The chemical imbalance theory gave Big Pharma a very profitable revenue stream, physicians an out-of-the-box tool that pleases the patient. It gave the media new advertisers, and it gave Wall Street new stocks that are still popular.
“Lexapro appears to relieve symptoms of depression and anxiety by increasing serotonin,” reads an ad on the Bonkers Institute, a website that archives drug ads and also lampoons pharmaceutical claims, and shaky science. “Zoloft works to correct a chemical imbalance in the brain that may be related to symptoms of depression“, reads another ad. “Paxil CR prevents serotonin from being reabsorbed back into the sending nerve cell. This process increases the availability of serotonin to the receiving nerve cell and may help return [depression] message transmission to normal”, reads a third ad.

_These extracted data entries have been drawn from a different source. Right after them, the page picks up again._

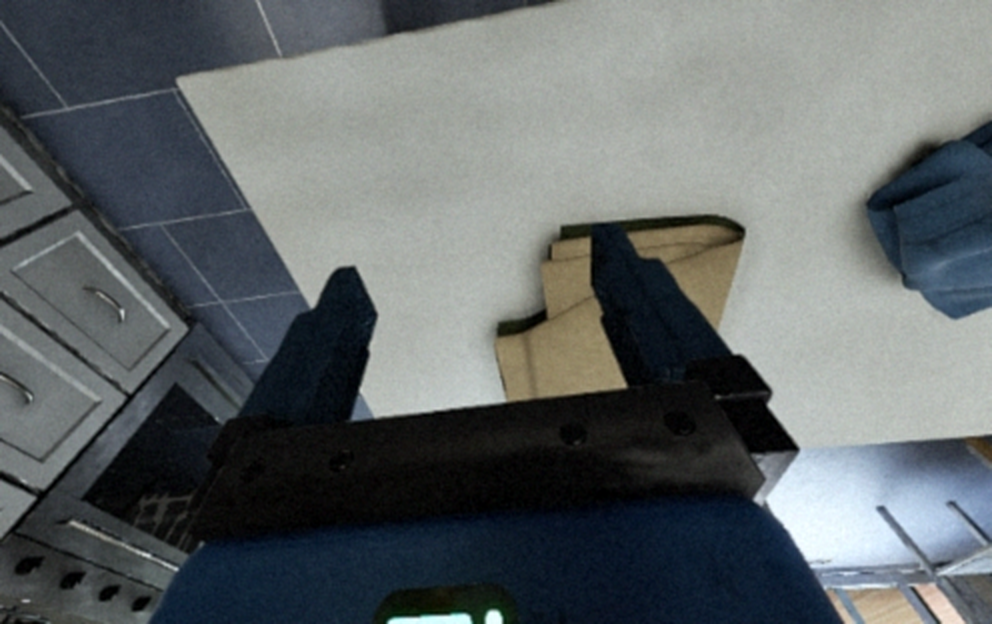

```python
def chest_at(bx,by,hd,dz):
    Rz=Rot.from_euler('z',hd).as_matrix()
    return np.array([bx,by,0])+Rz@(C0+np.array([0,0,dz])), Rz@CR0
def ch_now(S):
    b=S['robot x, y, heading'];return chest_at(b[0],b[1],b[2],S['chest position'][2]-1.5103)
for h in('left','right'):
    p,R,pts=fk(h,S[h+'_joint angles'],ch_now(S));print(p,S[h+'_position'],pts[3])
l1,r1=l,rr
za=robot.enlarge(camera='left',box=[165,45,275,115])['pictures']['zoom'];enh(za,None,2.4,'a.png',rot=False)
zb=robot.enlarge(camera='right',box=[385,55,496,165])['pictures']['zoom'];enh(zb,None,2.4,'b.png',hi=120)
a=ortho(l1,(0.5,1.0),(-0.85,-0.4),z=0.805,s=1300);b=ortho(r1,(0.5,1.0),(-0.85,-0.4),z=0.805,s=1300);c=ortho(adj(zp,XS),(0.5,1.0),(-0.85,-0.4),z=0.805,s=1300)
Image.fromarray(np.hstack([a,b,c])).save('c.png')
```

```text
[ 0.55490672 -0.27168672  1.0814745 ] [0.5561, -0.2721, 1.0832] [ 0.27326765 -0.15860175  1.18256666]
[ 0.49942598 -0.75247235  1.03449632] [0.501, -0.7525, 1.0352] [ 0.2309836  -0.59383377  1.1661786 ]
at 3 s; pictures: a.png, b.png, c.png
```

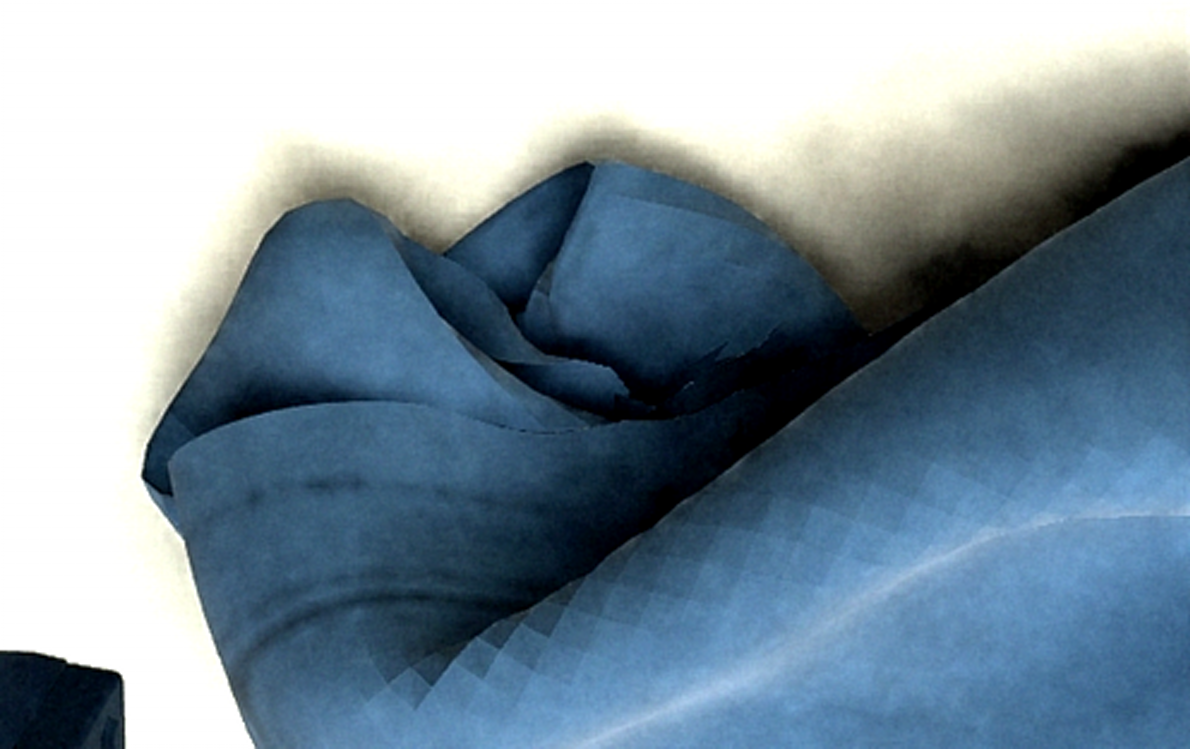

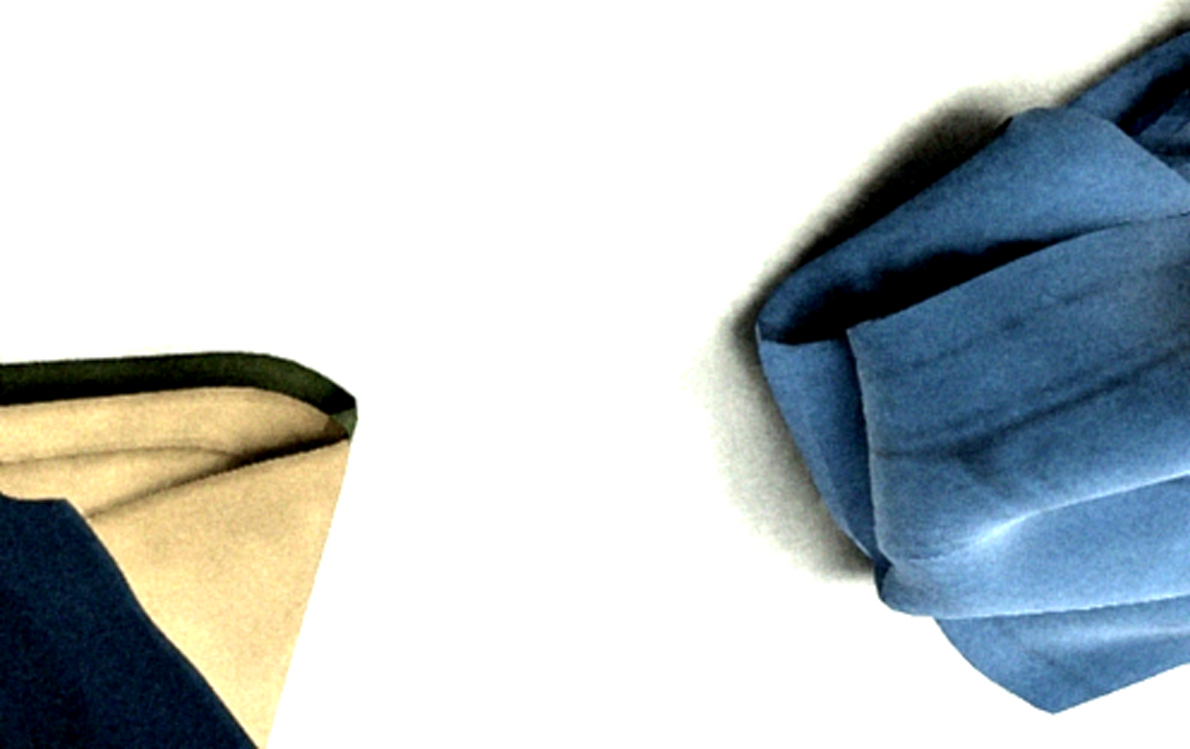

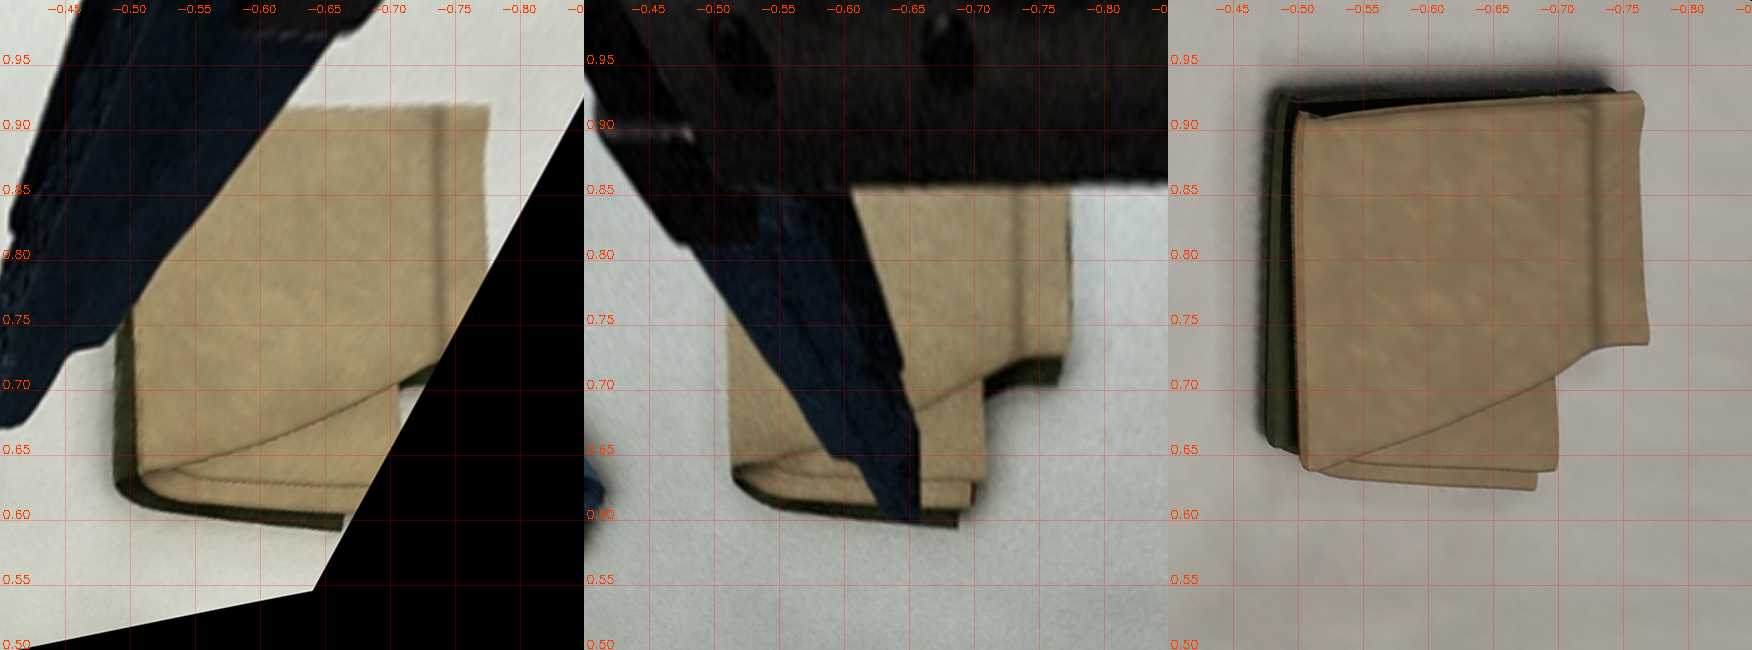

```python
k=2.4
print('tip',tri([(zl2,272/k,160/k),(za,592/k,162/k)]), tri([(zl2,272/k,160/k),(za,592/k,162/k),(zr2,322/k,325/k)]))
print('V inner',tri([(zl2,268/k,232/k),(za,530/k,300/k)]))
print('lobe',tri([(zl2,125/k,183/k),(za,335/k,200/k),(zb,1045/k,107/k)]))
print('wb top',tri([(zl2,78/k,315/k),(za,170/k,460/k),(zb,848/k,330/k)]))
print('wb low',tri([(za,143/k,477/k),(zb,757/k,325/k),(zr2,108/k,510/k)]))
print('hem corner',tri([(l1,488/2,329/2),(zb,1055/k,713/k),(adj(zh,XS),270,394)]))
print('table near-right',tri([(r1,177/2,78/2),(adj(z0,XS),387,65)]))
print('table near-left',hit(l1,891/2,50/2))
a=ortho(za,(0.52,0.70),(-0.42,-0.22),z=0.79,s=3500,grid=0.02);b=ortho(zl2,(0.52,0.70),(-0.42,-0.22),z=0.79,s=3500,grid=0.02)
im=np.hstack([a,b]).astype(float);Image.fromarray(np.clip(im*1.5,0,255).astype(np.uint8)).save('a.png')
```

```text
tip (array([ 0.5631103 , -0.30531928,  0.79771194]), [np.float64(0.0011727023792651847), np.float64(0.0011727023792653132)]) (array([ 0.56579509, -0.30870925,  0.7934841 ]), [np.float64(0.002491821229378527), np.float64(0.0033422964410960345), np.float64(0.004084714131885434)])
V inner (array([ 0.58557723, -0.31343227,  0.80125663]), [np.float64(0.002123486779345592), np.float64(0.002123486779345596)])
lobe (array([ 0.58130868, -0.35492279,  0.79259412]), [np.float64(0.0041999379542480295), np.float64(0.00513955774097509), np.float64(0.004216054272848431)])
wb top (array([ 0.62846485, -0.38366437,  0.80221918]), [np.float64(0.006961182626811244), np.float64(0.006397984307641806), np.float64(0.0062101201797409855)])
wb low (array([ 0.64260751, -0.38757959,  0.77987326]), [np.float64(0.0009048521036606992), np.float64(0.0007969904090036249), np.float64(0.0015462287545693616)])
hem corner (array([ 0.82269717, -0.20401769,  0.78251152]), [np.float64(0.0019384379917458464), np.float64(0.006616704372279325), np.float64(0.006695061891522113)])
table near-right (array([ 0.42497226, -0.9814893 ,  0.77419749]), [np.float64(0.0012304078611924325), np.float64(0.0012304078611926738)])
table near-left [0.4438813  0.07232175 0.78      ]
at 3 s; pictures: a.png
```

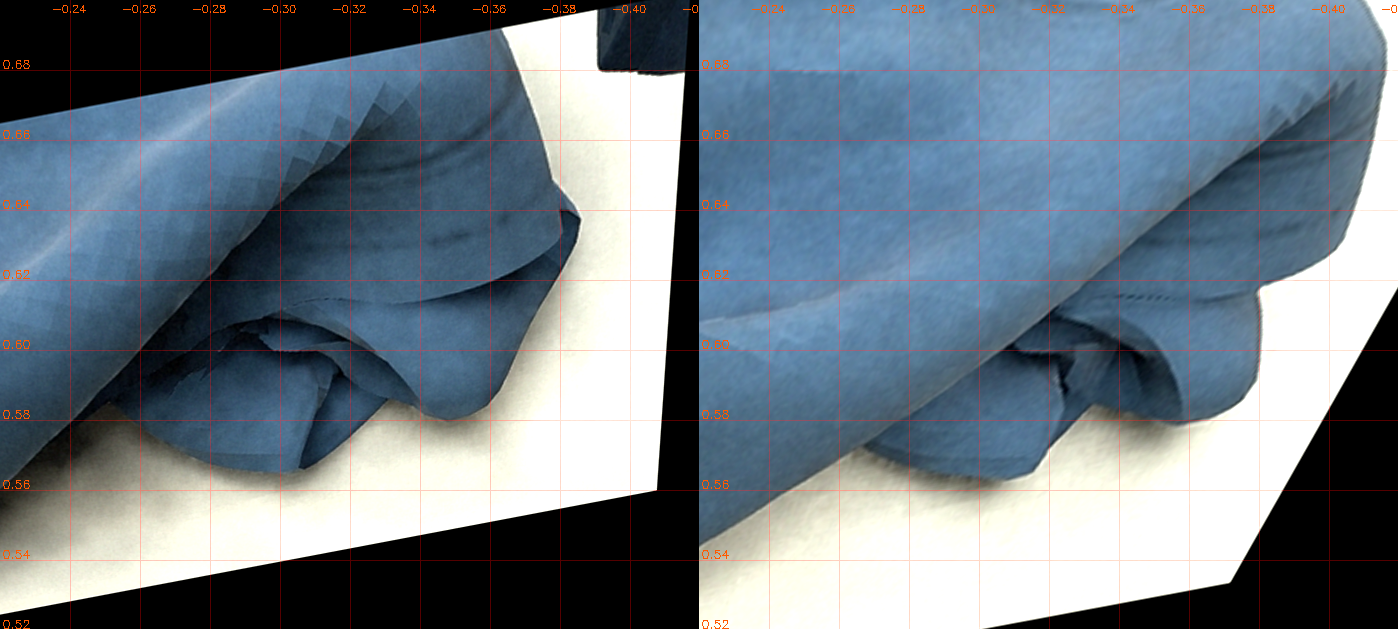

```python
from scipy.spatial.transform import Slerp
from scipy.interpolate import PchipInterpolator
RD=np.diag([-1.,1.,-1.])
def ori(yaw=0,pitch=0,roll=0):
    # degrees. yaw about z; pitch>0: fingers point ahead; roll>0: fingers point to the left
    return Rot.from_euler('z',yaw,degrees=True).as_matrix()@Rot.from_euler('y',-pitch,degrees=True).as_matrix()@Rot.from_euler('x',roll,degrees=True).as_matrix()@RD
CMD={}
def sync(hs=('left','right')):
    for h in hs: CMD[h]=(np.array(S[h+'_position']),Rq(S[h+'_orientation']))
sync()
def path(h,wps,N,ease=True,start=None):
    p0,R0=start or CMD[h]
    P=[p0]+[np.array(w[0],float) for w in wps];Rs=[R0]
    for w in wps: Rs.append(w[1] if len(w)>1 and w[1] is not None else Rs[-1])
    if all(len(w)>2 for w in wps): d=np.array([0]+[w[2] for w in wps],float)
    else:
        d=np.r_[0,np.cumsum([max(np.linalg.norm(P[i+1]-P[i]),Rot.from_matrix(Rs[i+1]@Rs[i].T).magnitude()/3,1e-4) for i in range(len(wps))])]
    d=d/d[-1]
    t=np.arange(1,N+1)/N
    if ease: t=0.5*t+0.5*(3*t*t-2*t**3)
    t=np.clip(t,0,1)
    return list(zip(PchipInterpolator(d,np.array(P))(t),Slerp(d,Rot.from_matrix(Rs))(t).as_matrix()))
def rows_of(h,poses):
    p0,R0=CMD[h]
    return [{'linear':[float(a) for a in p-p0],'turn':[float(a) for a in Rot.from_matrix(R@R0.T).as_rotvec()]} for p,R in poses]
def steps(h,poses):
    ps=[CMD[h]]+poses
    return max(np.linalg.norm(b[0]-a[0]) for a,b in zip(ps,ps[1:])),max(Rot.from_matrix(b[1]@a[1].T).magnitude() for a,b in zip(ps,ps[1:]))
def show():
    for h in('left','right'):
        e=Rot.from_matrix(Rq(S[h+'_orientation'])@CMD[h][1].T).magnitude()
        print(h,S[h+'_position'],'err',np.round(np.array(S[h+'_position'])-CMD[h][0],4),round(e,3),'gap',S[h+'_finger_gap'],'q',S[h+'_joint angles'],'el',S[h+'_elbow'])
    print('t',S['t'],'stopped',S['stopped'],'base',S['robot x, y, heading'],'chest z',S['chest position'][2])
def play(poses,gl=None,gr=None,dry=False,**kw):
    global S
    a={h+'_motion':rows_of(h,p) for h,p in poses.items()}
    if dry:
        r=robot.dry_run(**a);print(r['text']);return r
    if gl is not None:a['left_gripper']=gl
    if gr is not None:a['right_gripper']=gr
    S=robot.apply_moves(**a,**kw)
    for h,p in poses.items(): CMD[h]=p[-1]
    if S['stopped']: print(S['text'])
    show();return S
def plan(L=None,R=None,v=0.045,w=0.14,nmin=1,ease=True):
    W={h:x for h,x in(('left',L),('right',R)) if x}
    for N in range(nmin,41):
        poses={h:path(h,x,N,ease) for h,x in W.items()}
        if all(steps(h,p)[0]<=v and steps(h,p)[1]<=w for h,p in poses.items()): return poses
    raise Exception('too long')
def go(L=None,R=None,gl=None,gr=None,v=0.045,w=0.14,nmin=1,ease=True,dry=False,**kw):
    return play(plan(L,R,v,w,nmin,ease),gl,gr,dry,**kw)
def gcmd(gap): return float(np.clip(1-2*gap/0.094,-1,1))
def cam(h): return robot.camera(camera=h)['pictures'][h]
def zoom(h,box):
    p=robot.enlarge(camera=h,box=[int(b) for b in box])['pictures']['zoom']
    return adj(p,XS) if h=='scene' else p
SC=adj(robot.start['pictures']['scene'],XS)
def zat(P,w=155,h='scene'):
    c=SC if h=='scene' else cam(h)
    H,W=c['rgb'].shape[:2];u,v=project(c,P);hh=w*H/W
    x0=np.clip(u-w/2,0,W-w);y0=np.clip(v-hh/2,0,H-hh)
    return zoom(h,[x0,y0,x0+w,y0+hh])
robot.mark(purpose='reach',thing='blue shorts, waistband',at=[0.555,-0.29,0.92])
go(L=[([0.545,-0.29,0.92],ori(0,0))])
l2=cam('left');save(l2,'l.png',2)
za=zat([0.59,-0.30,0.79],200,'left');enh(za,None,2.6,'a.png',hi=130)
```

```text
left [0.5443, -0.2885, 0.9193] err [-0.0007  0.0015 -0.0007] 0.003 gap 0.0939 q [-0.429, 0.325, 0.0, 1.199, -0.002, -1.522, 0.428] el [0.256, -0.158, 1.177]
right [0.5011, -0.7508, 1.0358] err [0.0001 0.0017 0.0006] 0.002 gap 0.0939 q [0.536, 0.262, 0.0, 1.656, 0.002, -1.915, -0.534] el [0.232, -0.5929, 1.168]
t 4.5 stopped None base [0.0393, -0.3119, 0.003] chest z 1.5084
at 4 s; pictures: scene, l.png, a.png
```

The serotonin “chemical imbalance” theory of depression was recently dismissed by a group of scientists at University College London, in the journal Molecular Psychiatry. After reviewing decades of research, there is no evidence that serotonin levels or serotonin activity are responsible for depression.
In other words, the theory that was the basis of selective serotonin reuptake inhibitor (SSRI) antidepressants and their wildly profitable theory now turns out to be false. While the theory has been disputed by scientists for decades, molecular psychiatry research appears to be the final nail in the theory’s coffin: a technical knockout.
The popularity of the ‘chemical imbalance’ theory of depression has coincided with a huge increase in the use of antidepressants. Antidepressant prescriptions have increased dramatically since the 1990s, said the paper’s lead author, Joanna Moncrieff, a professor of psychiatry at University College London.
Thousands of people suffer from the side effects of antidepressants, including severe withdrawal effects that can occur when people try to stop them, but prescription rates continue to rise. We believe that this situation has been driven in part by the false belief that depression is due to a chemical imbalance. It is time to inform the public that this belief is not based on science, Moncrieff said.
A powerful drug franchise
It is difficult to overestimate the medical, financial and sociological consequences of the chemical imbalance theory, which prompted the approval of the SSRI antidepressant Prozac by the US Food and Drug Administration (FDA) in 1987, and which is still being used today, continues. Several years ago, Harvard Health Publishing estimated that about 1 out of 4 American women, between the ages of 40 and 50, were taking antidepressants.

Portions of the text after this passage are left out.